Martin Sailer übt deutliche Kritik an AfD-Fraktion: "Solches Gedankengut darf im Bezirkstag keinen Platz haben"

AfD-Rat hegt Sympathie für die Waffen-SS: Bezirkstagspräsident Martin Sailer findet deutliche Worte. Foto: Landkreis Augsburg

Im Zuge einer Schweigeminute fand Martin Sailer in der jüngsten Sitzung des Bezirkstags klare Worte. "Für ein solches Gedankengut ist und darf weder heute noch in Zukunft im Kollegialorgan Bezirkstag von Schwaben Platz sein", machte der Präsident des Gremiums an die Adresse der AfD-Fraktion deutlich. Deren Memminger Bezirksrat Thomas Wagenseil hatte sich zuvor im Internet positiv über die Waffen-SS geäußert.
Im Gedenken an die Opfer des Terroranschlages in Halle erhoben sich am Donnerstag vor einer Woche die Bezirksräte von ihren Plätzen. Es war die erste Sitzung nach der Attacke auf die Synagoge und einen Döner-Laden in der Stadt in Sachsen-Anhalt, bei dem zwei Menschen starben. Die feigen Anschläge, betonte Sailer, zeigten unmissverständlich auf, dass alle immer wieder aufs Neue für die gemeinsamen Grundwerte kämpfen müssten. "Fast 75 Jahre nach dem Zweiten Weltkrieg und 30 Jahre nach dem Fall der Mauer scheinen Frieden, Freiheit, Toleranz, Menschlichkeit - die Grundlagen der Gesellschaft - keine Selbstverständlichkeit mehr zu sein."
Sich für jene Grundwerte zu engagieren, gelte umso mehr für die Mitglieder des Bezirkstags, denn das oft auch als Sozialparlament bezeichnete Gremium kümmert sich kraft seiner Aufgaben um Menschen, die öffentliche Hilfe benötigen. "Unsere Grundhaltung beruht auf einem humanitären Menschenbild. Die Mitglieder des Schwäbischen Bezirkstages treten für ein offenes Weltbild ein und sprechen sich gegen Antisemitismus, Ausländerhass sowie gegen jede Form und Art der Ausgrenzung von Menschen aus", sagte Sailer.
Nun sitzen in diesem Gremium seit der jüngsten Wahl aber auch vier Mitglieder der rechtspopulistischen - und in weiten Teilen rechtsextremen - AfD. Und einer davon, der Memminger Bezirksrat Thomas Wagenseil, äußerte im Internet Sympathien für die militärischen Erfolge der Waffen-SS und steht unter Beobachtung des bayerischen Verfassungsschutzes. Sein Kreisverband Unterallgäu/Memmingen veröffentlichte am Montag nach der Thüringen-Wahl Glückwünsche an Björn Höcke - den Kopf des nationalistischen "Flügels" der AfD, von dem sich Frank Skipiol, Fraktionsvorsitzender der Bezirkstags-AfD, zuletzt in der Augsburger Allgemeinen medienwirksam distanziert hatte. Wagenseil selbst sagte der Zeitung er sei lediglich der Meinung, dass militärhistorisch gesehen die militärischen Leistungen der Waffen-SS zu würdigen seien. Seine Facebook-Postings hat er inzwischen offenbar gelöscht - und das, obwohl er der Augsburger Allgemeinen gegenüber betonte, er sei sich sicher, dass seine Ansicht von der Meinungsfreiheit gedeckt sei.

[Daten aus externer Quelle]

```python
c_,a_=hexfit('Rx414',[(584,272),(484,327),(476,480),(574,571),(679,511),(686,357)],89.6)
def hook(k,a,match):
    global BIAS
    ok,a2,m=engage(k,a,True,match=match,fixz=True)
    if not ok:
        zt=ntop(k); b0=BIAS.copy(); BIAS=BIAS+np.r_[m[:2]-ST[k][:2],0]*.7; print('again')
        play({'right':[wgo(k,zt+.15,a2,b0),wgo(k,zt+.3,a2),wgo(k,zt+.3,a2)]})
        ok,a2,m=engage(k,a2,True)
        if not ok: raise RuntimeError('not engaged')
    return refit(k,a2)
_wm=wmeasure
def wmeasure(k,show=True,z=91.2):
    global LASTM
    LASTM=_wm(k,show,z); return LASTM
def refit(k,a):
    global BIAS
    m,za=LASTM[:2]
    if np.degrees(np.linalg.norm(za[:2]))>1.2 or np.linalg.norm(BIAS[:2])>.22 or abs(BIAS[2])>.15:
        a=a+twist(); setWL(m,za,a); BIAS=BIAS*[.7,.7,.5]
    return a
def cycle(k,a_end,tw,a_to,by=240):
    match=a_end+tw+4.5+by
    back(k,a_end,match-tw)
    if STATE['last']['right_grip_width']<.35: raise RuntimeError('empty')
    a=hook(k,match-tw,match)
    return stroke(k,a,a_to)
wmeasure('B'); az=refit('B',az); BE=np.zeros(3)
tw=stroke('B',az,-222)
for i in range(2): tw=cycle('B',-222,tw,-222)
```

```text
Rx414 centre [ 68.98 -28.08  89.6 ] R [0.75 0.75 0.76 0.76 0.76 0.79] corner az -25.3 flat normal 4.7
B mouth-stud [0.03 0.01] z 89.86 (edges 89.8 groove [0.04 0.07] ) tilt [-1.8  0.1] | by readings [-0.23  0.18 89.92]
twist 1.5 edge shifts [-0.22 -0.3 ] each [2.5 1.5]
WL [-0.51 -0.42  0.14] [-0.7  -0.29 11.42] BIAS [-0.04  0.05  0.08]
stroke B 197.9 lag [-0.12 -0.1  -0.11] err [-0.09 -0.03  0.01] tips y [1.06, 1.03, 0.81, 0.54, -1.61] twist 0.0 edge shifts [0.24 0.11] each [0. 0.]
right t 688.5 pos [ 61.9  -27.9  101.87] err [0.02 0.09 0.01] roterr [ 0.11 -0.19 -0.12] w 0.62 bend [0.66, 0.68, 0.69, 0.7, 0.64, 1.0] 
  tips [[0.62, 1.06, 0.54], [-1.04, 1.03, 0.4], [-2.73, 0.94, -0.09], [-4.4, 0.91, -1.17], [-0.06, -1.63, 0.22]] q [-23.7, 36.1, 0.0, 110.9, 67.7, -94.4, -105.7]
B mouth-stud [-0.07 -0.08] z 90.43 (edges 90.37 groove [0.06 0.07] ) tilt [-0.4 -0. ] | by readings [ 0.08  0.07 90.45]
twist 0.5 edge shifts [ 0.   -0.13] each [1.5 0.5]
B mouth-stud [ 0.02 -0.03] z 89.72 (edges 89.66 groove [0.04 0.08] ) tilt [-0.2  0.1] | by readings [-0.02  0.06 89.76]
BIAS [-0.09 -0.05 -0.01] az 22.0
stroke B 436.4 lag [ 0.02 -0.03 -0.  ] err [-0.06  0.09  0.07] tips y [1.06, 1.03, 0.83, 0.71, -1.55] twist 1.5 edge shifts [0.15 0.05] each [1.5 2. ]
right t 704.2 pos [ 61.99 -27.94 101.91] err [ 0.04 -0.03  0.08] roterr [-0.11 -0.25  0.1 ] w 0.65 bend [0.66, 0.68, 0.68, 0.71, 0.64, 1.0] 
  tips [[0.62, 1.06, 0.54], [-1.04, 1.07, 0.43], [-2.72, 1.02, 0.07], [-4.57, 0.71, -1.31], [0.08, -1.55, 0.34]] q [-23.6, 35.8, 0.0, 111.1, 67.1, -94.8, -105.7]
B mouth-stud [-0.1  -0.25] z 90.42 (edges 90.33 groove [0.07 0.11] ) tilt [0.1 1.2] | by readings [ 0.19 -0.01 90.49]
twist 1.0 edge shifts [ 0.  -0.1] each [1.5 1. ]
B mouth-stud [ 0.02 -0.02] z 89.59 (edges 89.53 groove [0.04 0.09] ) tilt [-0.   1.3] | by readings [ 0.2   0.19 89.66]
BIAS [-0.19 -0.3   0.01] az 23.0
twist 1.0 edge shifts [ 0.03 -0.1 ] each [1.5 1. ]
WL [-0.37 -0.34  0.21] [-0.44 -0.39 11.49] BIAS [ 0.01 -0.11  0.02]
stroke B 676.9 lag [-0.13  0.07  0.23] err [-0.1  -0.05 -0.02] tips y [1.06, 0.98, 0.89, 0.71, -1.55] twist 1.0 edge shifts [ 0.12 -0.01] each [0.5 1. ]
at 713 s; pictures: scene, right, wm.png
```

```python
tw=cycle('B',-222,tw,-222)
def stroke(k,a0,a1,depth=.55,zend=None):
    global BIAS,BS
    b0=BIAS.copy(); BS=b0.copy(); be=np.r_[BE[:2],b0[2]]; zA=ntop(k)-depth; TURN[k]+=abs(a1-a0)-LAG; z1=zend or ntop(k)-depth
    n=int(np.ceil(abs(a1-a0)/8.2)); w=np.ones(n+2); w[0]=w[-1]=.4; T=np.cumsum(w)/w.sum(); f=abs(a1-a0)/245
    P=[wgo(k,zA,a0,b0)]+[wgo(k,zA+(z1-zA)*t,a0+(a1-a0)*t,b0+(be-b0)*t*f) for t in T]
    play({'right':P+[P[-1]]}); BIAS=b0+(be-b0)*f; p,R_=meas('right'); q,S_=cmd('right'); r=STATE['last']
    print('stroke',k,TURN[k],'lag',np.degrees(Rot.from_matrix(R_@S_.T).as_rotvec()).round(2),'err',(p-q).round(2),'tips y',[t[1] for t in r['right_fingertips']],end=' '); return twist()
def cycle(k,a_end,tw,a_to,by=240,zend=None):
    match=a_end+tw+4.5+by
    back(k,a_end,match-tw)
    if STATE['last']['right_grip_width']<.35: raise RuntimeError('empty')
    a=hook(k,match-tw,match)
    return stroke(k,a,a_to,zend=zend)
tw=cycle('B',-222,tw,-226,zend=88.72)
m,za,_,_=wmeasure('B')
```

Extremistischen Bestrebungen entgegen treten

Martin Sailer hielt Wagenseil in der Sitzung seine eindeutige Meinung entgegen: "Die Geschichtswissenschaft ist sich schon lange darüber einig, dass sich aus der Waffen-SS das Wachpersonal der Konzentrationslager rekrutierte und die Organisation im NS-Staat zentrales Terrororgan und maßgeblich an den begangenen Verbrechen gegen die Menschlichkeit beteiligt war". Und weiter: "Als demokratisch gewählte politische Vertreter des Bezirks Schwaben treten wir allen extremistischen Bestrebungen, insbesondere der Verherrlichung des Nationalsozialismus und seinen Organisationen entschieden entgegen. Wir erwarten von allen Mitgliedern des Bezirkstags, dass sie zu den Werten des Grundgesetzes und der Bayerischen Verfassung stehen und sich aktiv für sie einsetzen."

Leider habe es die AfD-Fraktion bis heute nicht geschafft, sich "deutlich von ihrem Mitglied Wagenseil zu distanzieren oder besser zu trennen", fasste der Bezirkstagspräsident und Augsburger Landrat zusammen. "Wir denken, das ist überfällig."